Southward's work focused on the intertidal zone and its ecology, and he spent much of his working life in Plymouth studying the surrounding waters. Starting in 1953, he was employed at the Marine Biological Association's laboratories there. Southward was also a "world expert on the taxonomy of barnacles", studied their biogeography, and wrote two books on the animals, in 1987 and 2008. He studied the aftermath of the 1967 Torrey Canyon oil spill and found that the dispersants used were actually toxic themselves and had dire long-term effects on wildlife. Southward's work beginning in the 1950s centred on the relation between the biogeography of small marine organisms and "minor changes in environmental conditions". This work culminated in the publication of a 1971 paper in Nature by Southward, F. S. Russell, G. T. Bolach, and E. I. Butler titled Changes in Biological Conditions in the English Channel off Plymouth during the Last Half Century, which identified the links between water and chemical conditions and plankton abundance. Later, in the 1970s, he and his wife worked on the biota of deep-sea hydrothermal vents, and the role of chemosynthetic bacteria in those communities. During his retirement, his work focused increasingly on the ecosystems of hydrothermal vents. The University of Victoria offered him a position as adjunct professor to study them in the Pacific Ocean. He also had a life-long interest in pogonophores, a type of tube worm.
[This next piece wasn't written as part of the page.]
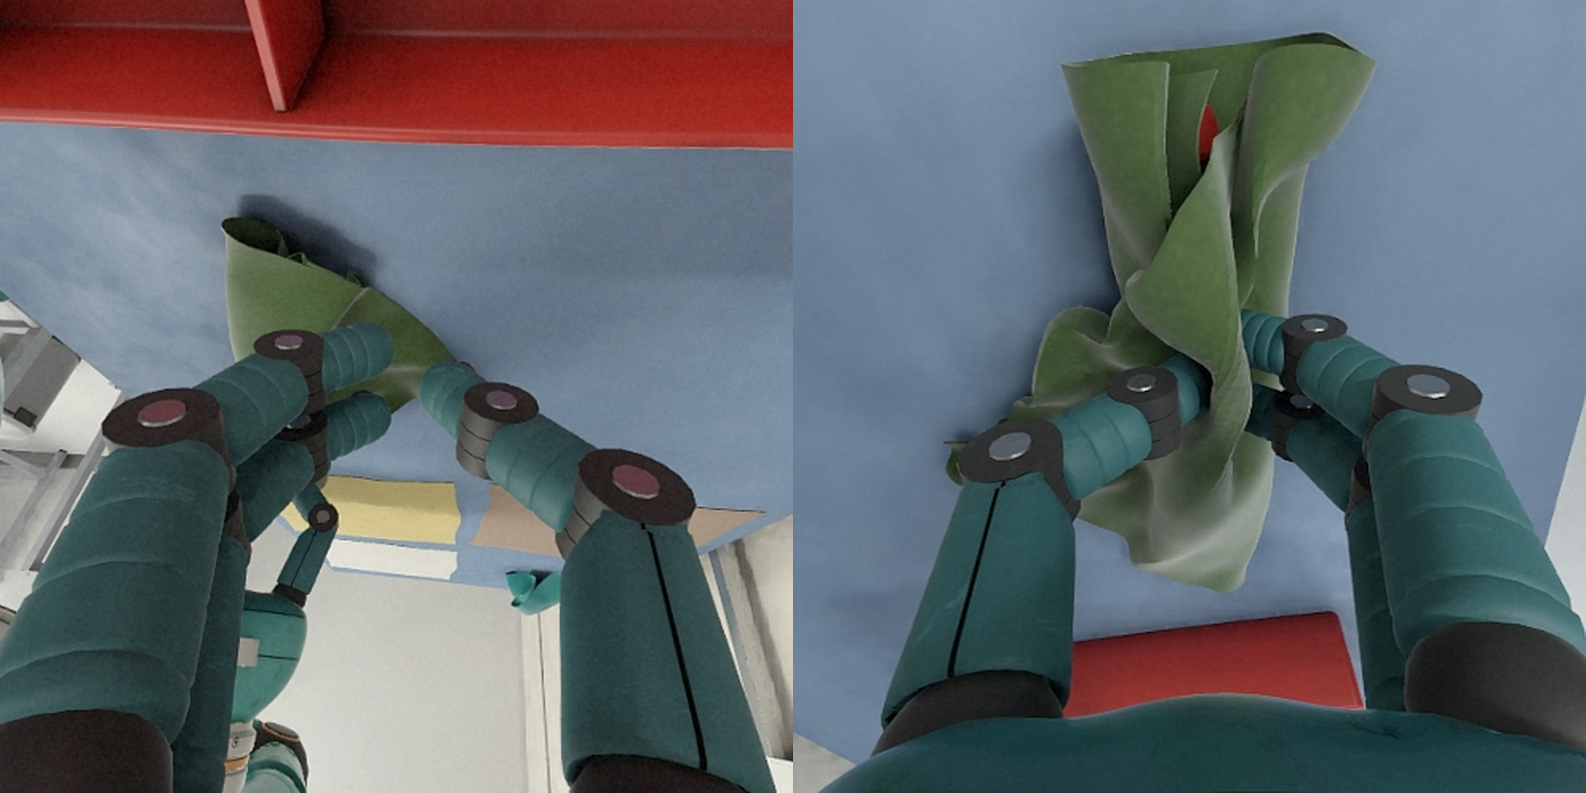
Southward officially retired from the Marine Biological Association in 1987, when he was almost 60 years old, but continued to work in marine biology: for example, in 2005 he collaborated on a paper in Advances in Marine Biology titled "Long-term oceanographic and ecological research in the Western English Channel".

== Publications ==
Southward contributed some 220 papers over his lifetime, as well as two books:

- Life on the Seashore (1967)
- Barnacle Biology (1987)
- British Barnacles (2008)

British Barnacles was completed a month before he died and published by the Linnean Society.